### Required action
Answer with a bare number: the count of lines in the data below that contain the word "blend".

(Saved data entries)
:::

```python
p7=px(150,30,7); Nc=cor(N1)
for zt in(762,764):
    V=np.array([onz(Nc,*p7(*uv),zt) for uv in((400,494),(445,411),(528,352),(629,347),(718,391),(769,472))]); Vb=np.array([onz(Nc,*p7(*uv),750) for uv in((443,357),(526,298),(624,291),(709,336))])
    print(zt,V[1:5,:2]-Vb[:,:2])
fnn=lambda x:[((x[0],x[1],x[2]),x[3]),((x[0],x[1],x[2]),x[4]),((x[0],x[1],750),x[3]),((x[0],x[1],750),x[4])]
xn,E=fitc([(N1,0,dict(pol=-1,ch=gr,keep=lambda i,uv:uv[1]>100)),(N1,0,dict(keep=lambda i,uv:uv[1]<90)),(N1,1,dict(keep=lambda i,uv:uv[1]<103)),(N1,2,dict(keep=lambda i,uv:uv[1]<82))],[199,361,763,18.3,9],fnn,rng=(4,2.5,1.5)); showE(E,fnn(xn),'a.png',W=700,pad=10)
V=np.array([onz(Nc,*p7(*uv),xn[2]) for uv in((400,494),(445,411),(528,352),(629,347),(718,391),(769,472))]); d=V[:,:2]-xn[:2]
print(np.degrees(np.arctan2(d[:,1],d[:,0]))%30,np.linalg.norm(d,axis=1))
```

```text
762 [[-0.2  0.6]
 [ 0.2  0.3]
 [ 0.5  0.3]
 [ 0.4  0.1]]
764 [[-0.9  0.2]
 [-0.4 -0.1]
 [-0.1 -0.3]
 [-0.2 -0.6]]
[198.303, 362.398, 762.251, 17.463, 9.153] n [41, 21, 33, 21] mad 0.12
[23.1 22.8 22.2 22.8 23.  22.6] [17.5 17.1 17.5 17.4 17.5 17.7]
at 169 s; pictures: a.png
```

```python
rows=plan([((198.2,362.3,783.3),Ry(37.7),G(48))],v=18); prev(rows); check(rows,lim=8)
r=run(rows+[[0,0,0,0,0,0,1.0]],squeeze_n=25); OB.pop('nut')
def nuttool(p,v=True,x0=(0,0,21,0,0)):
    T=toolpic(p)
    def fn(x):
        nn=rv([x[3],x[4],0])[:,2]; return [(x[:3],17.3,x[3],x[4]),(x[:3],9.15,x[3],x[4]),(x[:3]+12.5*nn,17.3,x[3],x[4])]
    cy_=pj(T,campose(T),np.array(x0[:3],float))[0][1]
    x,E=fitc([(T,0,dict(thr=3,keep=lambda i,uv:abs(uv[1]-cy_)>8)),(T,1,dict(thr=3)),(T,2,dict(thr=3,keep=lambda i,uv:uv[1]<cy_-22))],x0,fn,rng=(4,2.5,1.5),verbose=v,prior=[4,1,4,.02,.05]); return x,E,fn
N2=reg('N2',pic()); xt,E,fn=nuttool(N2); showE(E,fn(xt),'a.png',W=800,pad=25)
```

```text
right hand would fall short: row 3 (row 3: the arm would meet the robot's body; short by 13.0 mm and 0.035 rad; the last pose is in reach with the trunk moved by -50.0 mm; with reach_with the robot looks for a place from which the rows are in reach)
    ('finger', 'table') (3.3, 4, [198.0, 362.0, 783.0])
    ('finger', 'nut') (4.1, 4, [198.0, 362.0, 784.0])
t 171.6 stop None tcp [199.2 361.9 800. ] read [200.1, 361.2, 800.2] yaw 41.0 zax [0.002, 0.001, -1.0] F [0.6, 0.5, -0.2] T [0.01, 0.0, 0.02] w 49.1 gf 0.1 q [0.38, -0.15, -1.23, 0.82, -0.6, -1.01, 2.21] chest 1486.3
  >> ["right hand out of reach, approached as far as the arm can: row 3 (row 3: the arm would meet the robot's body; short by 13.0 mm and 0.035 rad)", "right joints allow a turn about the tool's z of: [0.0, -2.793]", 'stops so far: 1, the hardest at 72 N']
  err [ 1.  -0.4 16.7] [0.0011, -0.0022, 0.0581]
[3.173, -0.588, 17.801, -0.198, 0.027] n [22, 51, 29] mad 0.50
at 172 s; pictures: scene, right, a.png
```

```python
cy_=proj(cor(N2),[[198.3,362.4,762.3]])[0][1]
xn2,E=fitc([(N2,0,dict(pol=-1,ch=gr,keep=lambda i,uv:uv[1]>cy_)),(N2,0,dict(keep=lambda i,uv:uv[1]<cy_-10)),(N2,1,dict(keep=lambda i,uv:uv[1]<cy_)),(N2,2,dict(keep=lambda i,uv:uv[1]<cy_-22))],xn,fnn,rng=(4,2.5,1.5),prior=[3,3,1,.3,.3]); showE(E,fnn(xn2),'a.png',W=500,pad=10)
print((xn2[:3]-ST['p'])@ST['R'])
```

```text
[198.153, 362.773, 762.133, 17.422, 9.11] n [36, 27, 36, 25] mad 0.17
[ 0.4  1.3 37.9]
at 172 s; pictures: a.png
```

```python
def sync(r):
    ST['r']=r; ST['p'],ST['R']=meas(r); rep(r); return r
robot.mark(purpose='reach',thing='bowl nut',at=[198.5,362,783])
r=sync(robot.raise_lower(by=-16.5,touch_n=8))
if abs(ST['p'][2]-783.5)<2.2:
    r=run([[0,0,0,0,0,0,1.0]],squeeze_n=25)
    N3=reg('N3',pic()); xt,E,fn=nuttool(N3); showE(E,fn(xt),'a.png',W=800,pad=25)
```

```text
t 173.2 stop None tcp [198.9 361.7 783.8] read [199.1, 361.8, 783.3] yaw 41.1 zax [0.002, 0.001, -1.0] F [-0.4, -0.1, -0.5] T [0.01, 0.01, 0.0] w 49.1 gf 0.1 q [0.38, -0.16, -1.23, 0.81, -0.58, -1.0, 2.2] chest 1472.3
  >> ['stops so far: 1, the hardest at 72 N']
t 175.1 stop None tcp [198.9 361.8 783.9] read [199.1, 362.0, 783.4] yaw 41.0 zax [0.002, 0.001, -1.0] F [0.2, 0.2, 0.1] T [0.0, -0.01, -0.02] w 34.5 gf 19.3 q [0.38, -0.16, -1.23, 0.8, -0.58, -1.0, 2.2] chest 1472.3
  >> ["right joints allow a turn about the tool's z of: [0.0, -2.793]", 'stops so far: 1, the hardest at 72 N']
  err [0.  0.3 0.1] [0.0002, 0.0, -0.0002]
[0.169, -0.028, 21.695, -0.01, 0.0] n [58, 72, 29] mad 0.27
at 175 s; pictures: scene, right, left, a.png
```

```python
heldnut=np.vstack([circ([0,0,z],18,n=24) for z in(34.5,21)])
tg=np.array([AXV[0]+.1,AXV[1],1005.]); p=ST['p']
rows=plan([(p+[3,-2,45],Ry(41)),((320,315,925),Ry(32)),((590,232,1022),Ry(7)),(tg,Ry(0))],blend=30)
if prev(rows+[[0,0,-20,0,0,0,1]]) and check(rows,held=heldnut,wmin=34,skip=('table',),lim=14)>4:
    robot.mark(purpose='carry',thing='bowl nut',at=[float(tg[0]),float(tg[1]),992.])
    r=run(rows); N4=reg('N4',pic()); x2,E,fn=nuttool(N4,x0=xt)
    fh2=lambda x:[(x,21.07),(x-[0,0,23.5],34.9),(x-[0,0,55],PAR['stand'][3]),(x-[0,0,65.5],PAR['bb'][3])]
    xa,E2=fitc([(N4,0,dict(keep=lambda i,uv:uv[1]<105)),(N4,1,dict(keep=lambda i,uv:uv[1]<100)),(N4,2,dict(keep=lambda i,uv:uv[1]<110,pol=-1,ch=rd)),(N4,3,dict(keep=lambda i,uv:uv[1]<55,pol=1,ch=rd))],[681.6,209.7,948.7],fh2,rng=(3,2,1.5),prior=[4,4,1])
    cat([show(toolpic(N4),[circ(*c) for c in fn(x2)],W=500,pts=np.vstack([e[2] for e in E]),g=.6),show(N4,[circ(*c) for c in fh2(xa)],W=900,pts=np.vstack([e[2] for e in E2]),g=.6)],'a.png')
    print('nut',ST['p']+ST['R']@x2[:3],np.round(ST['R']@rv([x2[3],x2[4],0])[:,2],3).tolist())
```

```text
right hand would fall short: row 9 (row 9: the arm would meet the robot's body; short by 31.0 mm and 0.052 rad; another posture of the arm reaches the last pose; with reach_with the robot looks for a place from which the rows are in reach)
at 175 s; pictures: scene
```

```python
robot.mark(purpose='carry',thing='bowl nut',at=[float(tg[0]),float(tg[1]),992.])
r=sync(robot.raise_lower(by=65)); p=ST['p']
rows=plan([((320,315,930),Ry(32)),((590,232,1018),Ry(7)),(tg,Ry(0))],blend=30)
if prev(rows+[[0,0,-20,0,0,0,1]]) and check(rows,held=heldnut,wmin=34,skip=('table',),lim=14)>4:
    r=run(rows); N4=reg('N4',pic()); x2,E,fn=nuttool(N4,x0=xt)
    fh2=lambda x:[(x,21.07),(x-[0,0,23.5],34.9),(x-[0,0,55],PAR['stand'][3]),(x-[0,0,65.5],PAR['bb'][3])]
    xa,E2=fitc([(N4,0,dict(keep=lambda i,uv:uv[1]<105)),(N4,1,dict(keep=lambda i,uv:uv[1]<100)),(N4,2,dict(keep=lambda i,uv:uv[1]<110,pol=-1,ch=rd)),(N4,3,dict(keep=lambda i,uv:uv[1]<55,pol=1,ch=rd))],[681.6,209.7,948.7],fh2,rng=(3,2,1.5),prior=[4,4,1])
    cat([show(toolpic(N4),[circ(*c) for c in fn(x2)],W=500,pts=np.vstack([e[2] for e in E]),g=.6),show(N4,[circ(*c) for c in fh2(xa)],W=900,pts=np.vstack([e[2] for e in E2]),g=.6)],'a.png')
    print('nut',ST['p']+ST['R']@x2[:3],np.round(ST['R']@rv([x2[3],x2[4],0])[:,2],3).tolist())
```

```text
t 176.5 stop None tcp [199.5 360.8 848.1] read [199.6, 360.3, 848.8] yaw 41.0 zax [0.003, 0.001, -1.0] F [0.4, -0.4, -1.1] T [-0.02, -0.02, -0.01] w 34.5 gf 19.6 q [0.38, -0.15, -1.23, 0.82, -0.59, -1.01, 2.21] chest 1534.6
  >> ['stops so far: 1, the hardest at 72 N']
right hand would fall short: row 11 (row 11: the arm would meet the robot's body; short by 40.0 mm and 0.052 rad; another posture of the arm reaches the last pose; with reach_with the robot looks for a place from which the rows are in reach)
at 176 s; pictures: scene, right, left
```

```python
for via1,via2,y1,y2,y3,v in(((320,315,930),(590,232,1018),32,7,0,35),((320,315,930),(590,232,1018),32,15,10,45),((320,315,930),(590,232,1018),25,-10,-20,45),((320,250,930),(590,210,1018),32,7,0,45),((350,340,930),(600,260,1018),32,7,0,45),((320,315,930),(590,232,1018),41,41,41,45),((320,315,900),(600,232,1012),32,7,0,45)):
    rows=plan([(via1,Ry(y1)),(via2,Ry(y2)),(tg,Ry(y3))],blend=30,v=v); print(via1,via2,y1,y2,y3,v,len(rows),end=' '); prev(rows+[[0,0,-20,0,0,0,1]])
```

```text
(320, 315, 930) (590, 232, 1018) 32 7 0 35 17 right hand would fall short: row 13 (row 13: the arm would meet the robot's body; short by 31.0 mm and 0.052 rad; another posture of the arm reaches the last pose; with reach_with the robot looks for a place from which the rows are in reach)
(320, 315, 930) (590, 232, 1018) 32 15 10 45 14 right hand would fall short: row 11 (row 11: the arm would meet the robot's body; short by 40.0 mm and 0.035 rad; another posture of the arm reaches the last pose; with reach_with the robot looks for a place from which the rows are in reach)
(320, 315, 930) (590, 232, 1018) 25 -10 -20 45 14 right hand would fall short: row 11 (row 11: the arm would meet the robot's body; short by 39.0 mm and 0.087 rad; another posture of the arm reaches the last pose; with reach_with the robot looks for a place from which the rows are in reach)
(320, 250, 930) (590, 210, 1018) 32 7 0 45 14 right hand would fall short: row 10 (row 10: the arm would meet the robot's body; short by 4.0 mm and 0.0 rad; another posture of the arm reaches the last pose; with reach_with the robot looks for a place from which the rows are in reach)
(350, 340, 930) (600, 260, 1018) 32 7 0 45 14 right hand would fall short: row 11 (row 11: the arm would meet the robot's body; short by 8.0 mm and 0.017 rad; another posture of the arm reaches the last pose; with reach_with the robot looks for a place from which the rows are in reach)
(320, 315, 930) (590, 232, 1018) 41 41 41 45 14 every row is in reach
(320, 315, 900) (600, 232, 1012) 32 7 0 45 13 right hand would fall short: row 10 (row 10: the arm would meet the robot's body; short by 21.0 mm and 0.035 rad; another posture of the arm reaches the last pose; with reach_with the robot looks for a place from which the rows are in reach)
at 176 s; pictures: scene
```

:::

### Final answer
3